In A List Apart Issue No. 367, Peter-Paul Koch, Lyza Danger Gardner, Luke Wroblewski, and Stephanie Rieger explain why Apple’s new iPad Mini creates a vexing situation for designers and developers who create flexible, multi-device experiences.

Each week, new devices appear with varying screen sizes, pixel densities, input types, and more. As developers and designers, we agree to use standards to mark up, style, and program what we create. Browser makers in turn agree to support those standards and set defaults appropriately, so we can hold up our end of the deal. This agreement has never been more important.

That’s why it hurts when a device or browser maker does something that goes against our agreement—especially when they’re a visible and trusted friend of the web like Apple. Read Vexing Viewports and contribute to the discussion.

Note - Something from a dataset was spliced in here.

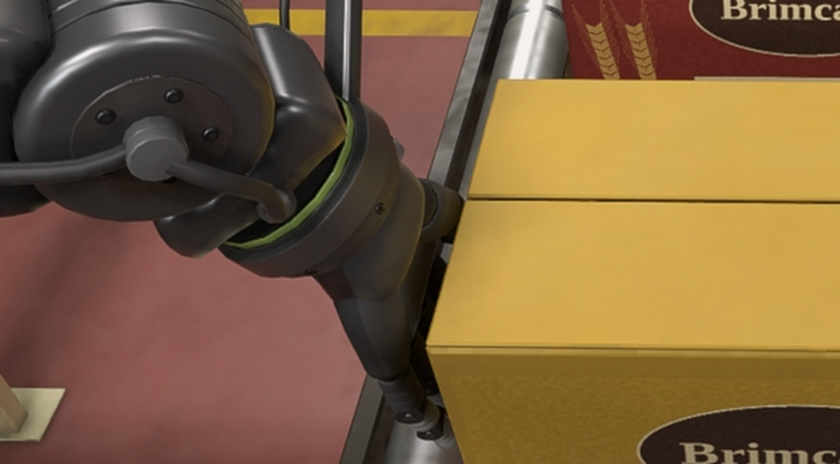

This issue of the magazine also marks the departure of Jason Santa Maria as creative director after seven years of brilliant design and support.

Jason’s elegant redesign of A List Apart and its brand in 2005, together with the master stroke of bringing in Kevin Cornell as illustrator, brought the magazine new fame, new readers, and new respect. Over seven great years, his attention to detail, lack of pretension, and cheerful, can-do attitude has made working on ALA a pleasure. Jason was also a key member of the strategic team that envisioned ALA’s upcoming content expansion—about which, more will be revealed when the site relaunches in January.

Jason will continue at ALA as a contributing writer and as designer of A Book Apart (“brief books for people who make websites”), of which he is also a co-founder.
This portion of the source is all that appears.